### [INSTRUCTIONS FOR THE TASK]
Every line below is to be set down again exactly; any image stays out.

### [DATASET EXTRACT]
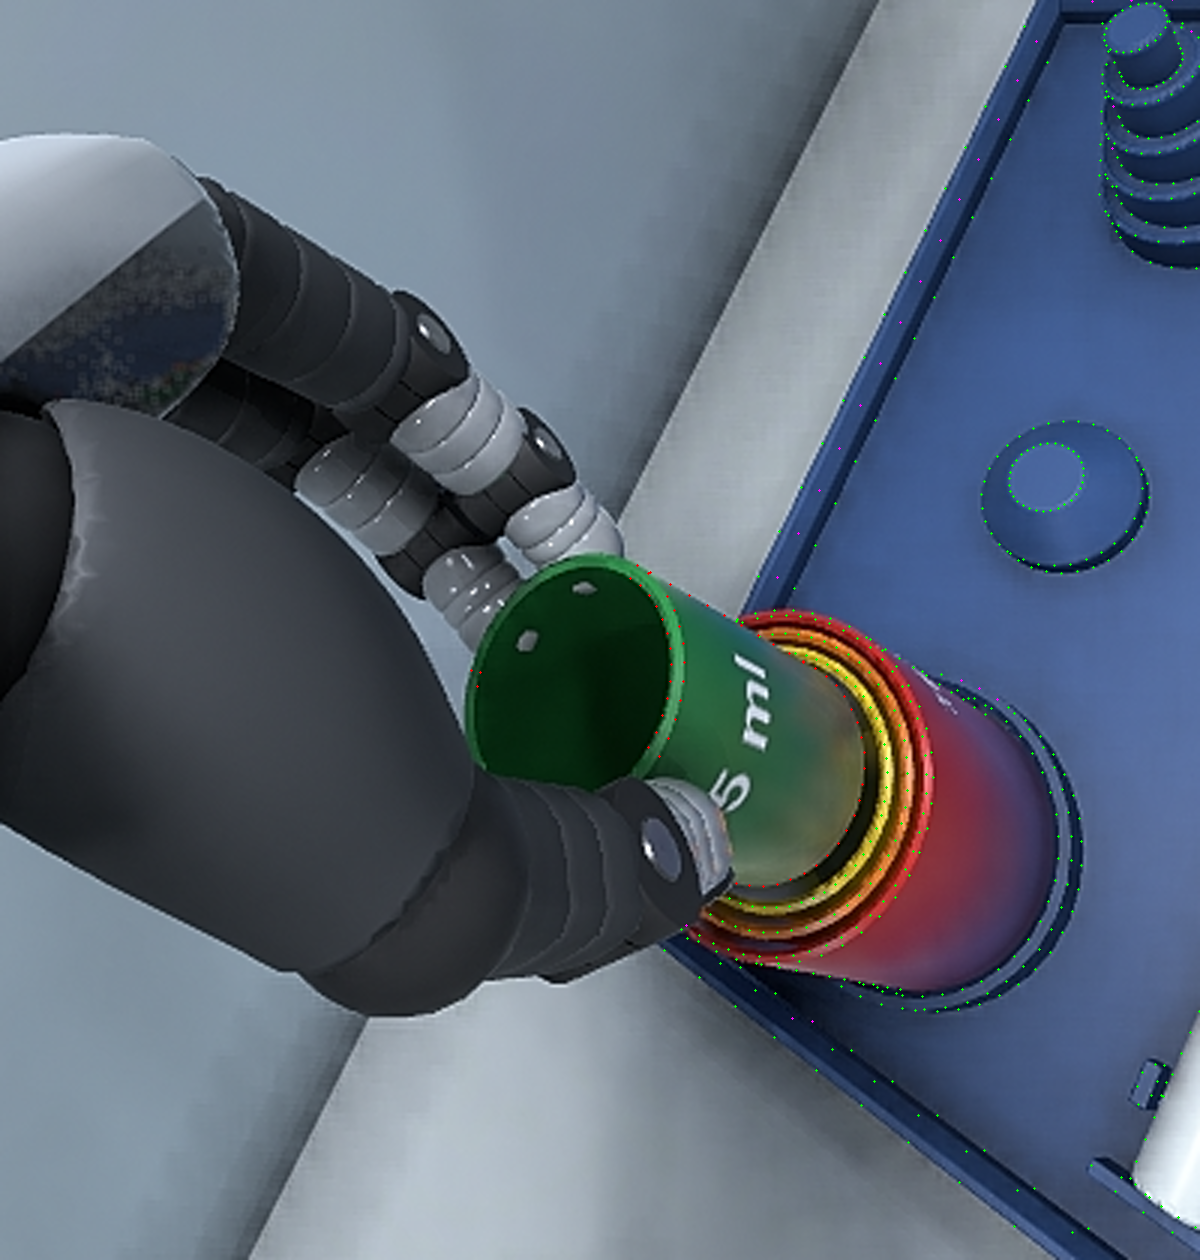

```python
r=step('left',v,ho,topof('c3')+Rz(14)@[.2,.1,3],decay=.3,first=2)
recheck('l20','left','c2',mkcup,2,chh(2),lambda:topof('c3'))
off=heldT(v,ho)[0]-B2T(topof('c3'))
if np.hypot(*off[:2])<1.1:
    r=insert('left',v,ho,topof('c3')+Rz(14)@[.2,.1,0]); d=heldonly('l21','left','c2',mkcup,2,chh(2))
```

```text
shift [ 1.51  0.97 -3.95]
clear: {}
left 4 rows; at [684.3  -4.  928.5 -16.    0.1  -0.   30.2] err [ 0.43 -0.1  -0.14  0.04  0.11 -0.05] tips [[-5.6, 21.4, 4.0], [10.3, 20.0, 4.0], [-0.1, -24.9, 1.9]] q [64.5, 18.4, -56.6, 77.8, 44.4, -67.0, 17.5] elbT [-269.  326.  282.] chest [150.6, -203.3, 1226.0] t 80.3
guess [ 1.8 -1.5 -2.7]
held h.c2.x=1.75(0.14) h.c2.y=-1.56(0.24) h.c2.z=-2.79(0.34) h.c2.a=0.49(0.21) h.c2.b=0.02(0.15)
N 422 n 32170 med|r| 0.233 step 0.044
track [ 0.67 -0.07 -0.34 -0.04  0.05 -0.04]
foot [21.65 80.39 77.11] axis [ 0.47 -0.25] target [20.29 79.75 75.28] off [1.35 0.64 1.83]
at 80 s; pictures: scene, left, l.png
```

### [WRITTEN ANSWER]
```python
r=step('left',v,ho,topof('c3')+Rz(14)@[.2,.1,3],decay=.3,first=2)
recheck('l20','left','c2',mkcup,2,chh(2),lambda:topof('c3'))
off=heldT(v,ho)[0]-B2T(topof('c3'))
if np.hypot(*off[:2])<1.1:
    r=insert('left',v,ho,topof('c3')+Rz(14)@[.2,.1,0]); d=heldonly('l21','left','c2',mkcup,2,chh(2))
```

```text
shift [ 1.51  0.97 -3.95]
clear: {}
left 4 rows; at [684.3  -4.  928.5 -16.    0.1  -0.   30.2] err [ 0.43 -0.1  -0.14  0.04  0.11 -0.05] tips [[-5.6, 21.4, 4.0], [10.3, 20.0, 4.0], [-0.1, -24.9, 1.9]] q [64.5, 18.4, -56.6, 77.8, 44.4, -67.0, 17.5] elbT [-269.  326.  282.] chest [150.6, -203.3, 1226.0] t 80.3
guess [ 1.8 -1.5 -2.7]
held h.c2.x=1.75(0.14) h.c2.y=-1.56(0.24) h.c2.z=-2.79(0.34) h.c2.a=0.49(0.21) h.c2.b=0.02(0.15)
N 422 n 32170 med|r| 0.233 step 0.044
track [ 0.67 -0.07 -0.34 -0.04  0.05 -0.04]
foot [21.65 80.39 77.11] axis [ 0.47 -0.25] target [20.29 79.75 75.28] off [1.35 0.64 1.83]
at 80 s; pictures: scene, left, l.png
```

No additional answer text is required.